We, as adults, have a tendency to avoid people and situations that induce stress in our lives. However, instead of avoiding them, we should stand up and face them. This will help your kids to behave in the same manner. Encourage your children to be strong and face the fears. They should not be taught to run away from them. When kids face the situations that induce stress, they will come to know that stress subsides naturally.

2. Do Not Encourage Perfection

If you are one of those parents who want their kids to be perfect in everything, it is time to change this behavior. Striving to be perfect induces stress in young minds in some way or the other. Do not force your kid to be number one. Accept your children the way they are.

3. Raise the Spirits

Kids are born optimists. However, they learn by example and lose their real sheen in the negative world. Praise your child’s good behavior and try to use positive language. Instead of teaching do not wet the bed, applause them when they do not.

4. Let them Free

Most of the day of the kids is structured by their parents and teachers. Kids do not get time to be their real selves at times. Hence, it is the onus of the parents to let them be on their own for some time every day. Then, they will not forget their actual nature in the daily humdrum.

5. Praise them at the Right Time

Once, my toddler was not willing to go on slides in the park just because a couple of elder kids were playing there. She asked me to please tell the elder ones to play somewhere else. Instead, I asked her to play on the same slide and face them. She did the same and there was nothing to worry about. I praised her and she didn’t complain for the entire time we were there. Kids need to be encouraged, praised and rewarded for their bravery. You did not need to give chocolates or games for this – a hug, a kiss and a pat on the back is enough at times.

6. Inspire them to Express

This practice should begin quite early. You need to always encourage your kids to express. Expressive kids are quite better off than their peers. When children express their fears and concerns, parents can easily make them learn how to get out of them.

7. Stimulate Problem-Solving Skills

Do not rush to help your kid every time. Instead, teach your kids how to solve problems on their own. At times, your kids are aware of how to get out of tricky situations but they are not able to, in your presence. This is because they are dependent on you. If your kid is not able to generate solutions on his own, give him some options and let him choose the right one according to him. If he is not able to solve, let him choose another one and so on and so forth. This will help him choose the right one, next time when he faces a similar situation.

8. Do Not Panic

When you panic, your kid learns the same from you. You need to stay calm when you face the stressors. I remember a few incidents when my daughter was not even a year old. When I panicked, she used to start crying and at times, begin peeing and pooping. This aggravated my anxieties and stress. With toddlers, when you ask them to hurry up, they get all the more sluggish.
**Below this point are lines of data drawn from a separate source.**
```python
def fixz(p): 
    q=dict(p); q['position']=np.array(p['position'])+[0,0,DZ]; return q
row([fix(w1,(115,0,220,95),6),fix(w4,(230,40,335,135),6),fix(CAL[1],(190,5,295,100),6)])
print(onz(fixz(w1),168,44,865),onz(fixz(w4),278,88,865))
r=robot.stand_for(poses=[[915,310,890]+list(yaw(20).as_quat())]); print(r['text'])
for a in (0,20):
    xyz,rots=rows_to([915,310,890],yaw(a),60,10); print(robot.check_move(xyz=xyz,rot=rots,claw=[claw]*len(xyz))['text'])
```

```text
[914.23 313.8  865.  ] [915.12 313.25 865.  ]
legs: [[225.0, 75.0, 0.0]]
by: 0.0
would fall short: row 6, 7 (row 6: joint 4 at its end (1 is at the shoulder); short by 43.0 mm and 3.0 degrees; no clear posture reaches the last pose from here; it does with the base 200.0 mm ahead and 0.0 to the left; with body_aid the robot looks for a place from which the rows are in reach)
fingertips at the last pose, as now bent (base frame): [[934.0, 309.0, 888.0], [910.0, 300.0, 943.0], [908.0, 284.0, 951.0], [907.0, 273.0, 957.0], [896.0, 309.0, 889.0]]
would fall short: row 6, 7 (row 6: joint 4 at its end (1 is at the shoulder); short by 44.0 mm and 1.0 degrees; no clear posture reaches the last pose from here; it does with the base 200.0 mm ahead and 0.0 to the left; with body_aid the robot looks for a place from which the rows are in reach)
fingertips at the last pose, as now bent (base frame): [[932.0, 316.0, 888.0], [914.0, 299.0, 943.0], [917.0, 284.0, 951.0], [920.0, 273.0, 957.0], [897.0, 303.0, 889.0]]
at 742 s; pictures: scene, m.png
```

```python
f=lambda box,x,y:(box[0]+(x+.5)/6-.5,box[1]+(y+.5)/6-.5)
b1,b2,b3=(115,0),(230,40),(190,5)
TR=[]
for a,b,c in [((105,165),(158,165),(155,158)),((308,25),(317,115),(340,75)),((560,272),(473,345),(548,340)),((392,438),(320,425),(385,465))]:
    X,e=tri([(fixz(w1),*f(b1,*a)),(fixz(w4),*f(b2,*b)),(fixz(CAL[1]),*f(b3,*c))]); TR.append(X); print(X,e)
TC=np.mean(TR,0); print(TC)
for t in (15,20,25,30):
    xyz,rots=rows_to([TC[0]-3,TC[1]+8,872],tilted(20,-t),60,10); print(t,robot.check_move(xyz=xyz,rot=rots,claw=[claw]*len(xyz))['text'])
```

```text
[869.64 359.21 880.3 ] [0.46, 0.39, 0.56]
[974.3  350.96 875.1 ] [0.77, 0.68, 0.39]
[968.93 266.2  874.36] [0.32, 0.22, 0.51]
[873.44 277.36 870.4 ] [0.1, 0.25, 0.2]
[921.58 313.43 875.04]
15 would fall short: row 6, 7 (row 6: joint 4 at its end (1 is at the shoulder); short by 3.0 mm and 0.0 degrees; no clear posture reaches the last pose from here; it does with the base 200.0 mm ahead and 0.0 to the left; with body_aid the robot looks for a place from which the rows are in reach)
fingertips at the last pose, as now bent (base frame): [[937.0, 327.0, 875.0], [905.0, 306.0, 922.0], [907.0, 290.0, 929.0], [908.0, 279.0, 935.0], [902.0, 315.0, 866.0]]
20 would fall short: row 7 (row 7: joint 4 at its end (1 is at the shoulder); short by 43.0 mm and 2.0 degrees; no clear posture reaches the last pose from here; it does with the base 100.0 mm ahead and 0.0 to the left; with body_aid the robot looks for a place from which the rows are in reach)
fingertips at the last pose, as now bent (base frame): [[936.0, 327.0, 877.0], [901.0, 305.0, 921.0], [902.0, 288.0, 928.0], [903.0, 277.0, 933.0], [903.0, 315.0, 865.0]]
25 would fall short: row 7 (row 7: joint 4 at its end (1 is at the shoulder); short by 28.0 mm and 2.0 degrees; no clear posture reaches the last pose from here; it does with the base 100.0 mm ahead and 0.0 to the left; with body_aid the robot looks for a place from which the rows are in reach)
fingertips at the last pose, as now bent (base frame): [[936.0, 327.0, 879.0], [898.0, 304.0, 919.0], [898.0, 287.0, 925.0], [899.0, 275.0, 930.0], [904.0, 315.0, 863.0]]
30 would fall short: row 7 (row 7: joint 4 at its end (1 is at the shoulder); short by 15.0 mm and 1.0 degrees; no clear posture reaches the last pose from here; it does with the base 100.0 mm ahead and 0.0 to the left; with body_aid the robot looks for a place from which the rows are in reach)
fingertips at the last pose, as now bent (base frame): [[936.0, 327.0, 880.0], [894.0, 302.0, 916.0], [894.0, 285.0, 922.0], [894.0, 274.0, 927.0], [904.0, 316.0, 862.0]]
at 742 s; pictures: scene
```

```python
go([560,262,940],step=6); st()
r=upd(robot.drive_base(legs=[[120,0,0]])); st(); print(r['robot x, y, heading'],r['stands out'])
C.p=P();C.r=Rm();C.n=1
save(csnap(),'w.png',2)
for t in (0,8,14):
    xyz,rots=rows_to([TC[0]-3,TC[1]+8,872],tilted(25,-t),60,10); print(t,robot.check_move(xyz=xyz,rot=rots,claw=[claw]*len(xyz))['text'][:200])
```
With experience, I now know how to behave with kids. I prepare myself well in advance. However, when I am not able to, I make her understand that we are getting late calmly and she reciprocates by helping me.

9. Make them Learn

Whenever your kid comes running to you when he faces some problem, do not react immediately. First, listen to your child and ask him whether he did something to solve it. Calm him down and ask him to take deep breaths. When you repeat this behavior, he will automatically learn to calm himself when he is trapped in difficult situations.

Also Read: Sorted Parenting and Its Benefits – Are You a Sorted Parent?

To conclude, fear, anxieties, and stress are quite common in both adults and children. The point is how we deal with them. Try to learn out of stressful situations rather than give in to the pressures. Always teach your kids to do the same. Happy living!